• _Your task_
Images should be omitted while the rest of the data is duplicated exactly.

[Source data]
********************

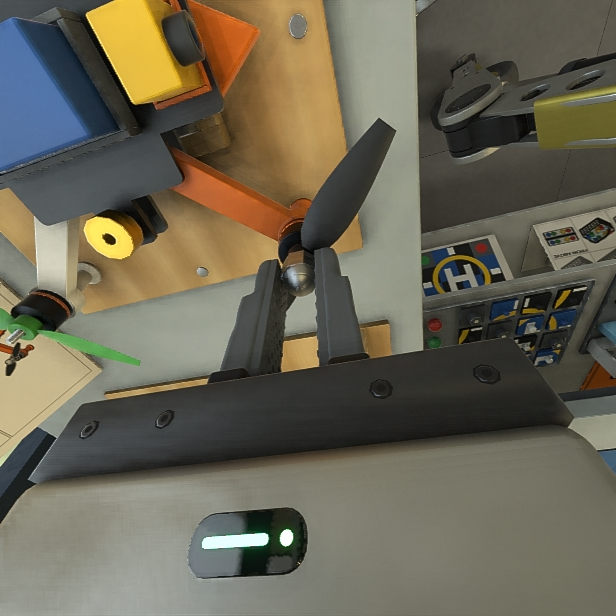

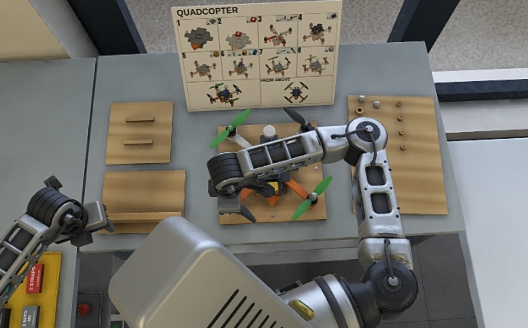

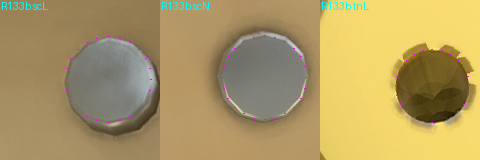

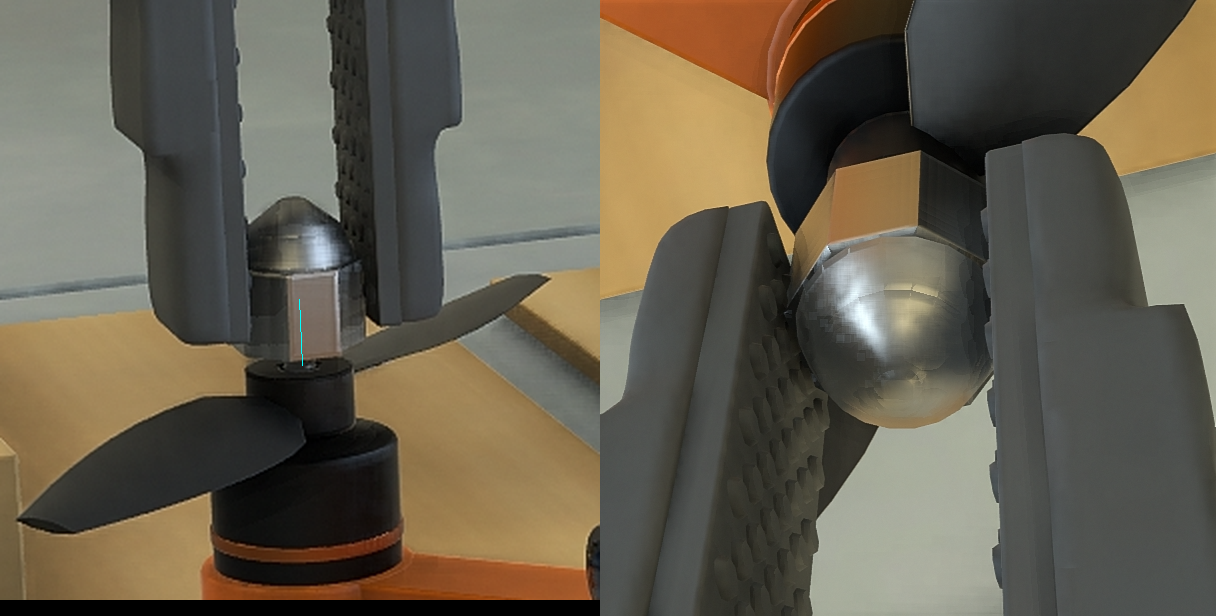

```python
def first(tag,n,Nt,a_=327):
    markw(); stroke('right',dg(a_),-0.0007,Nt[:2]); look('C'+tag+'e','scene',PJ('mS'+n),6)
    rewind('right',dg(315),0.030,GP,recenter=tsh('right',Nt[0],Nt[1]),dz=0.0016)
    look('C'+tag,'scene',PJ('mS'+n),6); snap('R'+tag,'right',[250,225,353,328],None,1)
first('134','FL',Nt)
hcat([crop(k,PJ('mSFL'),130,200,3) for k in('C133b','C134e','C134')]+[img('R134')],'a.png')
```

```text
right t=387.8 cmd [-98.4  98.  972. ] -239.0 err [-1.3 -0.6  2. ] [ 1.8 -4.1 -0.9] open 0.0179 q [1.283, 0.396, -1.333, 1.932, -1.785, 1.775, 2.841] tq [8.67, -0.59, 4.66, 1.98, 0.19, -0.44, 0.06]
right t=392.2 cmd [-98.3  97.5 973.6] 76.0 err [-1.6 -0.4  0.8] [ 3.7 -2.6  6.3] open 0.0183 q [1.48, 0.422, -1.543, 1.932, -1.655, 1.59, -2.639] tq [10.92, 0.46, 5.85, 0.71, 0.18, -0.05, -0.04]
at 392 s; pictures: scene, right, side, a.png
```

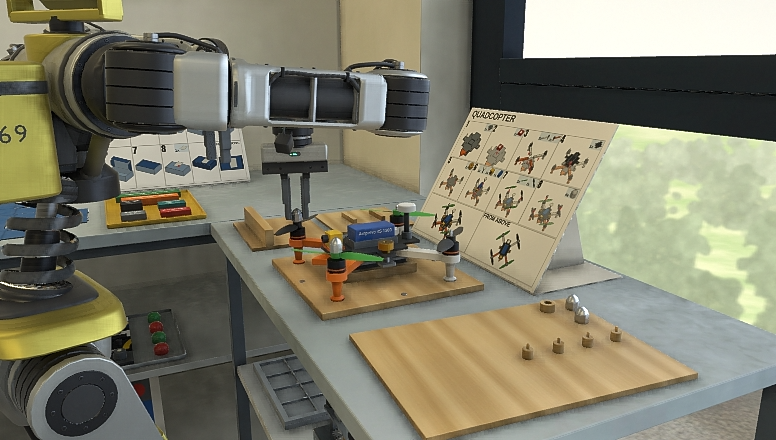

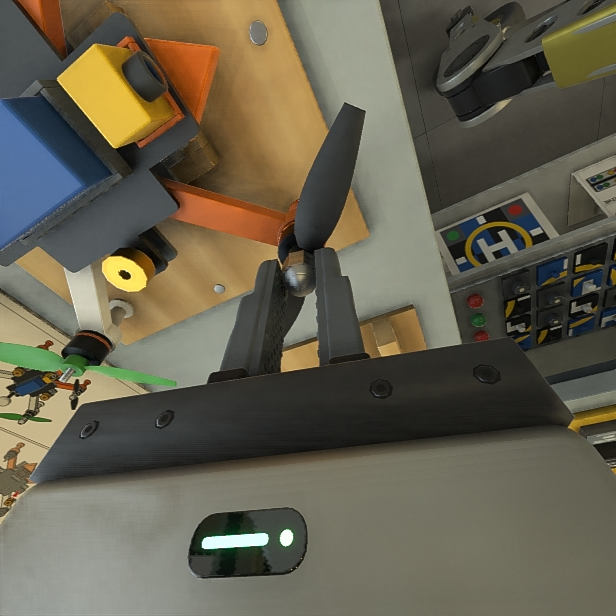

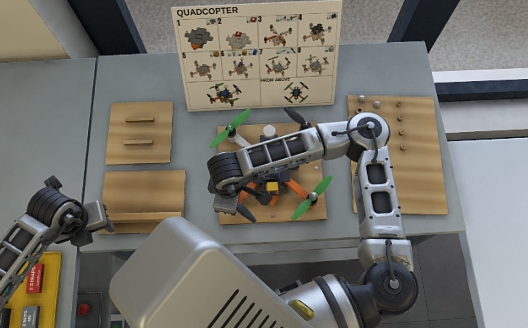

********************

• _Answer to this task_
```python
def first(tag,n,Nt,a_=327):
    markw(); stroke('right',dg(a_),-0.0007,Nt[:2]); look('C'+tag+'e','scene',PJ('mS'+n),6)
    rewind('right',dg(315),0.030,GP,recenter=tsh('right',Nt[0],Nt[1]),dz=0.0016)
    look('C'+tag,'scene',PJ('mS'+n),6); snap('R'+tag,'right',[250,225,353,328],None,1)
first('134','FL',Nt)
hcat([crop(k,PJ('mSFL'),130,200,3) for k in('C133b','C134e','C134')]+[img('R134')],'a.png')
```

```text
right t=387.8 cmd [-98.4  98.  972. ] -239.0 err [-1.3 -0.6  2. ] [ 1.8 -4.1 -0.9] open 0.0179 q [1.283, 0.396, -1.333, 1.932, -1.785, 1.775, 2.841] tq [8.67, -0.59, 4.66, 1.98, 0.19, -0.44, 0.06]
right t=392.2 cmd [-98.3  97.5 973.6] 76.0 err [-1.6 -0.4  0.8] [ 3.7 -2.6  6.3] open 0.0183 q [1.48, 0.422, -1.543, 1.932, -1.655, 1.59, -2.639] tq [10.92, 0.46, 5.85, 0.71, 0.18, -0.05, -0.04]
at 392 s; pictures: scene, right, side, a.png
```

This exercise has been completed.